- Born: Oluwatosin Michael Eniolorunda Lagos, Lagos State, Nigeria
- Education: Obafemi Awolowo University, Lagos Business School
- Occupation: Engineer

= Tosin Eniolorunda =

Nigerian entrepreneur and engineer (born 1985)

Tosin Eniolorunda (born Oluwatosin Michael Eniolorunda; September 1985) is a Nigerian software engineer and entrepreneur who co-founded and is the CEO of the Nigerian fintech bank, Moniepoint Inc. He began his early career with Interswitch as a software engineer before starting TeamApt in 2015.
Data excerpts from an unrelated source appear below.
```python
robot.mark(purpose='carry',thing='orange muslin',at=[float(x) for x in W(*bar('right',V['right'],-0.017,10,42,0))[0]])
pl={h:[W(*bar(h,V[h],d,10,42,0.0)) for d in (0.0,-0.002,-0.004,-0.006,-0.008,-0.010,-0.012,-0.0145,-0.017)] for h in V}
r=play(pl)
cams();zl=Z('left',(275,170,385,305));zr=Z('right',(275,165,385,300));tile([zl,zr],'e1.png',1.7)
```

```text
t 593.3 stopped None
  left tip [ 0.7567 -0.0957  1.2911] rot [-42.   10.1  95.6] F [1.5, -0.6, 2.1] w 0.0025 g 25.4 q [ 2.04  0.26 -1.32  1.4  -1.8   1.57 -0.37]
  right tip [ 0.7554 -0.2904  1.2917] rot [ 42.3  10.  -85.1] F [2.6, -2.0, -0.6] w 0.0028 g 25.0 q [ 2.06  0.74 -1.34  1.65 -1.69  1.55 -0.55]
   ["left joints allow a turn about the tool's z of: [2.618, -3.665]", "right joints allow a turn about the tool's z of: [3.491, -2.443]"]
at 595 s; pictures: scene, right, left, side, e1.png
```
==Early life and education==
Eniolorunda was born in Lagos, Nigeria, to Rotimi, an engineering contractor, and Ajoke Eniolorunda, a teacher. He is from Ose local government, Ondo State, but spent his early life in Ibadan, Oyo State. He is the first of three children.

Eniolorunda attended the University of Ibadan Staff School from 1990 to 1995, and then the Command Day School, Odogbo Ibadan, where he received his secondary school education from 1995 to 2001. He was a member of the Junior Engineers, Technicians and Scientists Club there.
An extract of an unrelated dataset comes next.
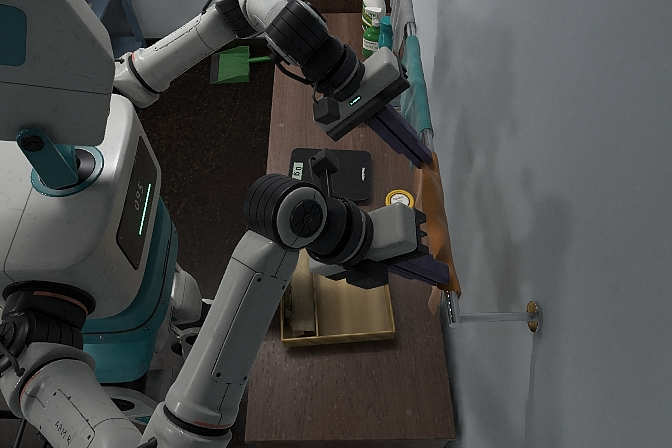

He was admitted to Obafemi Awolowo University in 2002, and graduated with a B.Sc. in Mechanical Engineering in 2007.

== Career ==

Eniolorunda joined Interswitch as a software engineer in 2009. At Interswitch, he worked as a senior software manager, unit head of application development, and product manager.
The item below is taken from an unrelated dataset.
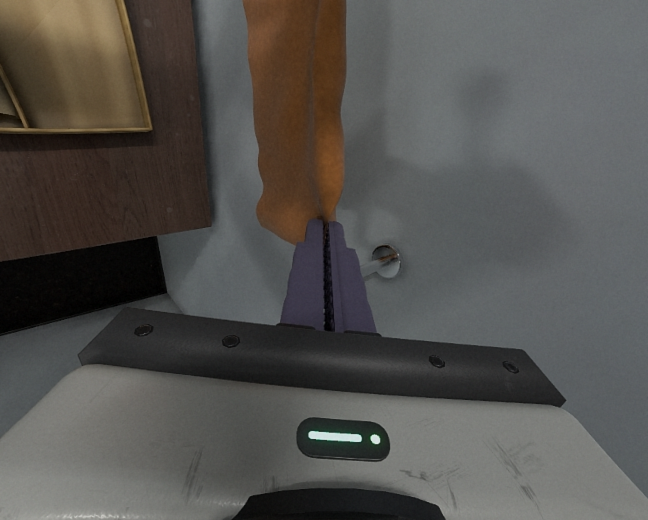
In 2015, Eniolorunda left his role at Interswitch and started TeamApt with Felix Ike, which later rebranded to Moniepoint Inc, a financial technology company that provides business payments and banking solutions. He initially bootstrapped the company with his personal funds.

== Recognition ==
On June 25, 2021, Endeavor announced Eniolorunda and his co-founder at Moniepoint, Felix Ike, as Endeavor Entrepreneurs.

Eniolorunda appeared also on the cover of the August–September edition of Forbes Africa magazine in 2021.

In 2022, he was listed among the 100 most influential Africans by New African magazine.